Use the + prefix to merge a layer’s allowed dependencies into another layer’s allowed list.

->ruleset([
    'API'        => ['Format'],
    'Controller' => ['Validation'],
    'RESTful'    => ['+API', '+Controller'],
])

Each +LayerName entry expands to that layer itself plus all layers it is allowed to depend on.

-'RESTful' => ['API', 'Format', 'Controller', 'Validation'],
+'RESTful' => ['+API', '+Controller'],

When the allowed layers of API or Controller change, RESTful picks them up automatically.

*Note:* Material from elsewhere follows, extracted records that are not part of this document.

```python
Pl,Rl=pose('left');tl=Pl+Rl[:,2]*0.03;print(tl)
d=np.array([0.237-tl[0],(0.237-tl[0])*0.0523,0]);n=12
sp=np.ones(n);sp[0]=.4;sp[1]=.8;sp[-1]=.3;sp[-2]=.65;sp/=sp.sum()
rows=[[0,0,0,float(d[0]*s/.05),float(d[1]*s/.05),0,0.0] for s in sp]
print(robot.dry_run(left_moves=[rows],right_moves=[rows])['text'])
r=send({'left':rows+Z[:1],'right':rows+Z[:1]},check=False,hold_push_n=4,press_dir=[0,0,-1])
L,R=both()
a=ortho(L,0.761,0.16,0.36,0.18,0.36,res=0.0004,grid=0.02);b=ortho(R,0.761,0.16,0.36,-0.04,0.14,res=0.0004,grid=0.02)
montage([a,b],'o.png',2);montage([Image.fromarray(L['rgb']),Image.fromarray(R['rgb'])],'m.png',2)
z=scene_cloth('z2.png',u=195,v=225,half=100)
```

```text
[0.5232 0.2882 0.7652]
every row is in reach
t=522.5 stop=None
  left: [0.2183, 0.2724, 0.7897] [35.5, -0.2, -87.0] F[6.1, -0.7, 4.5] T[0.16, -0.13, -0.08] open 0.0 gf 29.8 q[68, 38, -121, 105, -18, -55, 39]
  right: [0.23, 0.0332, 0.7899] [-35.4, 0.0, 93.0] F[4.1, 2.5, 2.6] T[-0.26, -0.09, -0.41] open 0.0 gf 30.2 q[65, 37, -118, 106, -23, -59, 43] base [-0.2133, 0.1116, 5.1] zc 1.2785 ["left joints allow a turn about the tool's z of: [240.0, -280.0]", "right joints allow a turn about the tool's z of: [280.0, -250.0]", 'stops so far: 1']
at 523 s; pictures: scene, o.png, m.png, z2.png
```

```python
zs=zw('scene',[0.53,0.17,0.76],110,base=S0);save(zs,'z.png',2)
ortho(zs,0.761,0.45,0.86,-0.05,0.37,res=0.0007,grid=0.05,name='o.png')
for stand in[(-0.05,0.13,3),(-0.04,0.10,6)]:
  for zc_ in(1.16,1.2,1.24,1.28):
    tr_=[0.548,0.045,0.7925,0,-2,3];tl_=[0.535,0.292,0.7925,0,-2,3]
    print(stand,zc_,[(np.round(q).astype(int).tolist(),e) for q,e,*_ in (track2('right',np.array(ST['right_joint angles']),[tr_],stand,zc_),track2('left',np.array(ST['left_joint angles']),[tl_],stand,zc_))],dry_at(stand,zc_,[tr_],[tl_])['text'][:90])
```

Unknown + references expand to nothing silently.

Multiple Layer Patterns

You can assign a layer using multiple regexes.

return Architecture::define()
    ->layerPattern('Service', [
        '/^App\\\\Service\\\\.*$/',
        '/^App\\\\Application\\\\.*Service$/',
    ]);

Excluding From Layer Patterns

An optional third argument excludes classes whose FQN matches one or more regexes, even when the layer pattern matches.

Use a single exclude regex when one class or namespace branch should not belong to a broader layer. In this example, App\HTTP\URI matches the broad HTTP pattern, but it is excluded from HTTP and then registered as its own URI layer.

// HTTP layer: includes everything under App\HTTP\, except App\HTTP\URI.
->layerPattern('HTTP', '/^App\\\\HTTP\\\\.*$/', '/^App\\\\HTTP\\\\URI$/')
->layerPattern('URI',  '/^App\\\\HTTP\\\\URI$/')

Use an array of exclude regexes when several class-name patterns should be omitted from the same broad layer.

->layerPattern('HTTP', '/^App\\\\HTTP\\\\.*$/', [
    '/Exception$/',
    '/^App\\\\HTTP\\\\URI$/',
])

With the configuration above, classes such as App\HTTP\Request still resolve to HTTP, while App\HTTP\RequestException and App\HTTP\URI do not.

Skipping Class-Level Violations

When a specific class-to-class dependency is a known exception, suppress it without disabling the whole layer rule.

->skipClassViolation('App\\HTTP\\ResponseTrait', [
    'App\\Pager\\PagerInterface',
])
->skipClassViolation('App\\Log\\ChromeLoggerHandler', 'App\\HTTP\\ResponseInterface')

The first argument is the fully-qualified violating class name. The second argument is one or more dependency FQNs to ignore for that class.

Excluding Paths From Ruleset Checks Only

Test files often cross layer boundaries by design. Use skipPathsForRuleset() to exclude paths from ruleset evaluation while still scanning them for all other rules, such as PSR-4 namespace checks.

return Architecture::define()
    ->withPresets(Preset::PSR4())
    ->layerPattern('HTTP',     '/^App\\\\HTTP\\\\.*$/')
    ->layerPattern('Database', '/^App\\\\Database\\\\.*$/')
    ->ruleset(['HTTP' => [], 'Database' => ['HTTP']])
    ->skipPathsForRuleset(['*tests*', '*fixtures*']);

This is different from skipPaths() and skipPath(), which exclude files from all analysis.